The Palmers put their baby on the list for donor transplants and they waited. Dr. Pirooz Eghtesady, the chief of pediatric cardiothoracic surgery, has performed over 200 heart surgeries and he felt Jack was a good candidate for success.

Jack's Medical 'Dream Team'

Eghtesady, who emigrated from Iran, teamed up with Dr. Stuart Sweet, medical director of the pediatric lung transplant program at St. Louis Children's Hospital.

Jack had the dream team on his side.

The two award-winning surgeons corrected his hypoplastic left heart syndrome, which means the left side of the heart cannot pump oxygen-rich blood to the body properly.

His condition was so rare that, according to the Center for Disease Control and Prevention, it only occurs in less than one thousand babies each year.

In a recent Facebook post, Tiffany is cautiously optimistic, telling followers, “Just remember, Jack is not cured. Like we said before, we traded in one set of problems for another.”

Little Jack was given that name because, "We wanted a good strong name, and we felt like Jack was it," dad, Chuck Palmer, told the Kansas City Star.

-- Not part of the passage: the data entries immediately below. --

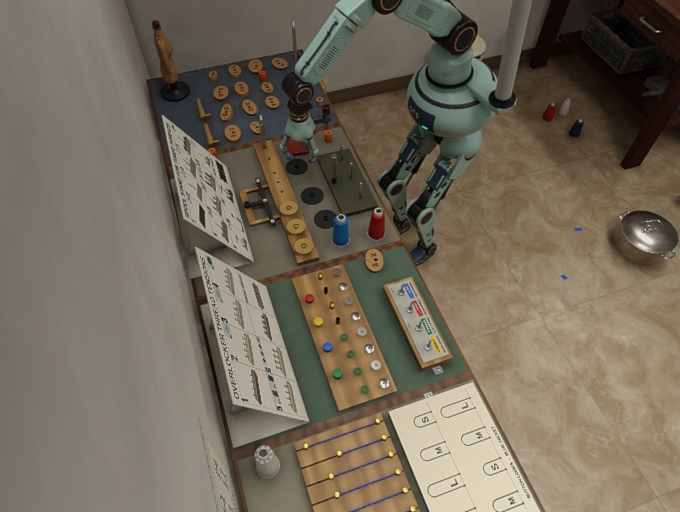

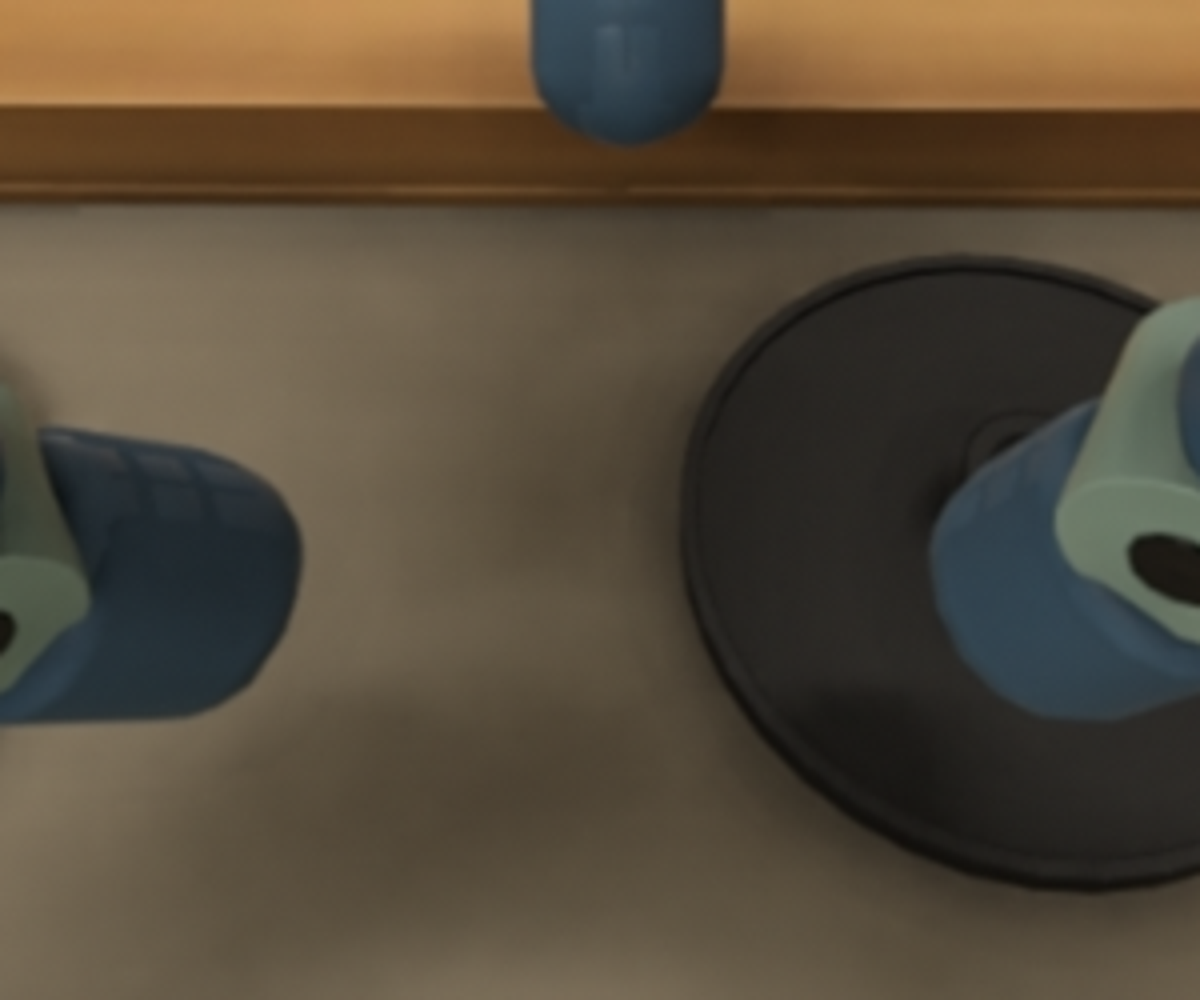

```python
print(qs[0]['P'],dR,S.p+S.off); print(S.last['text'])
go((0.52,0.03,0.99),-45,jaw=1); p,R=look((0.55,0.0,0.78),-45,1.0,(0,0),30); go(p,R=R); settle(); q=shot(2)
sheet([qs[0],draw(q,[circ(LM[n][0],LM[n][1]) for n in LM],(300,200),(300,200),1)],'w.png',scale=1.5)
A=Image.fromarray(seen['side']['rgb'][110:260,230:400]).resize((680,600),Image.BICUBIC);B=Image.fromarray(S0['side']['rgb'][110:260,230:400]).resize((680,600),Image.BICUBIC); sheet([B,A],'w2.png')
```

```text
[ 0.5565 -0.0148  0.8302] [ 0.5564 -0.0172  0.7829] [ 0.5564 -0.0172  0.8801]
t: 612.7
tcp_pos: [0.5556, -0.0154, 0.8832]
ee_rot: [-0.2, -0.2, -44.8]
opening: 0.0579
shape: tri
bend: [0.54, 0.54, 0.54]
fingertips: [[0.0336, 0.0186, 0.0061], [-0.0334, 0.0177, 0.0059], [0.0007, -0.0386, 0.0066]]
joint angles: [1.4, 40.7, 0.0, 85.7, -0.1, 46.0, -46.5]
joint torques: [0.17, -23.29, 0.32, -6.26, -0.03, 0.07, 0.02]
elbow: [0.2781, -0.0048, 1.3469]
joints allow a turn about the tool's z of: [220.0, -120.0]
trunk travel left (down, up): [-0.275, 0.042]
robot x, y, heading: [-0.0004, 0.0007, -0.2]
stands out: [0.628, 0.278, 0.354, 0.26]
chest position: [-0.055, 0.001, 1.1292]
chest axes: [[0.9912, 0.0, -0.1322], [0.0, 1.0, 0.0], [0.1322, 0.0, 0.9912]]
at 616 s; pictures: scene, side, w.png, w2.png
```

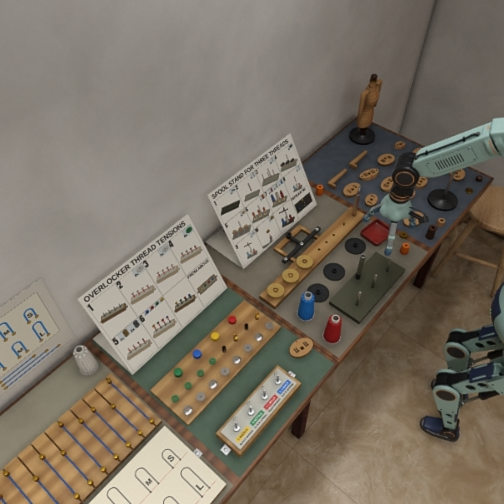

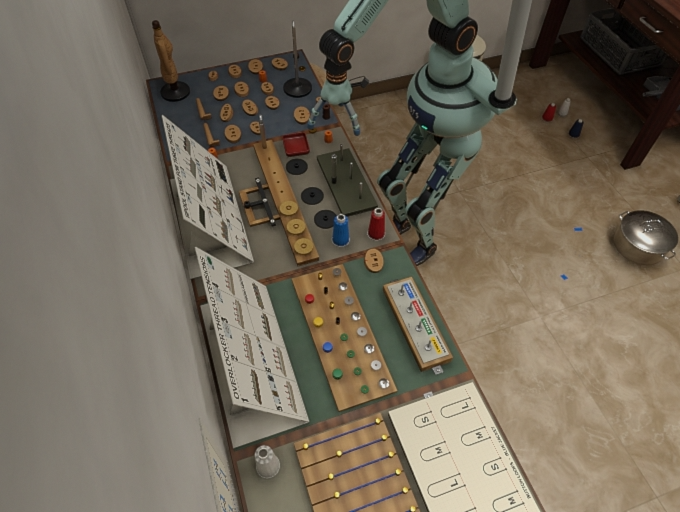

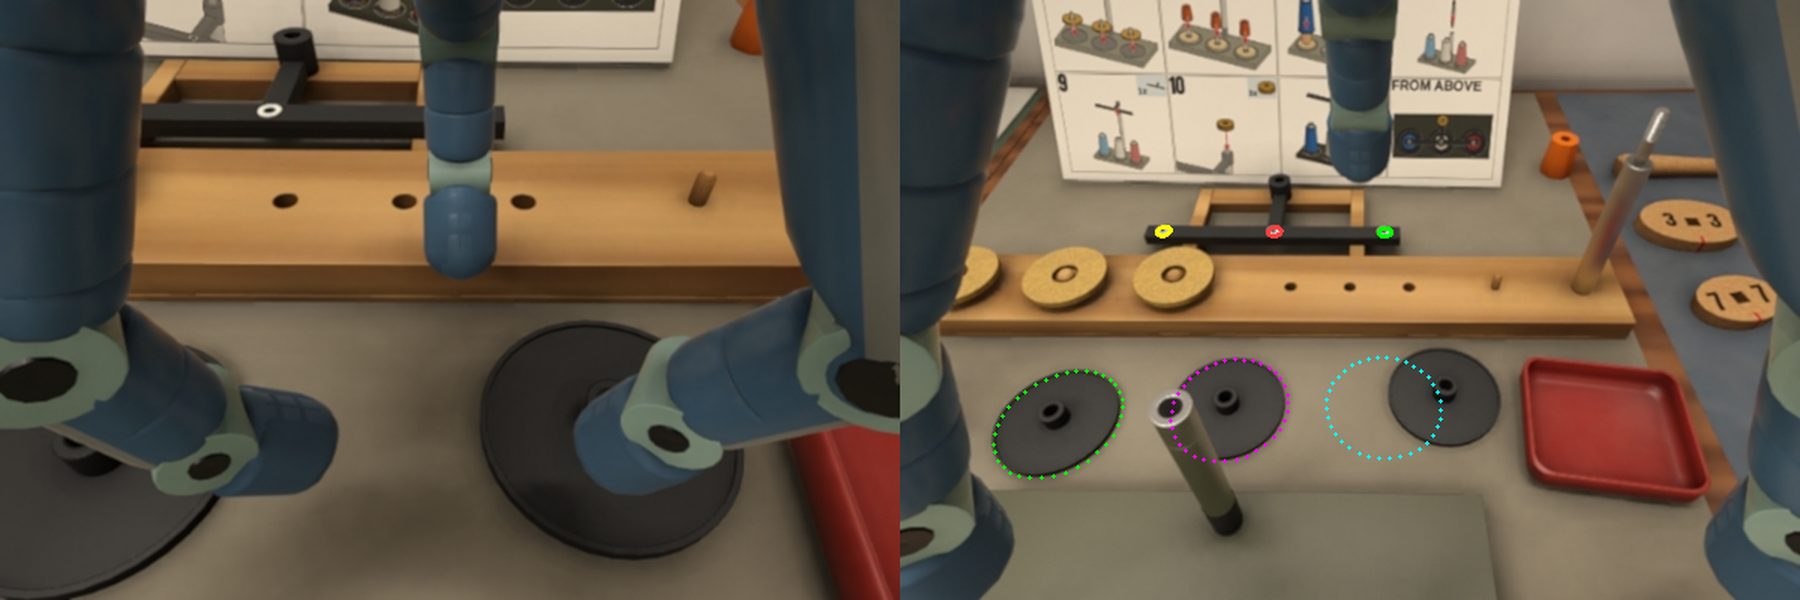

And he is living up to that name by defying all of the odds. Jack Liam Palmer has a long road ahead of him, but with the love of his parents and his 2-year-old brother, Max, and 11-year-old sister, Allison – he can make it.

In the weeks leading up to the life-saving surgery, Tiffany recalled Jack’s milestone, telling the Kansas City Star, “His firsts mean so much in multiple ways." 

"He wasn’t even supposed to be here, so each day is truly a blessing," she said. "Getting to hear him cry, getting to hold him, to give him a bath – every day is just a blessing.”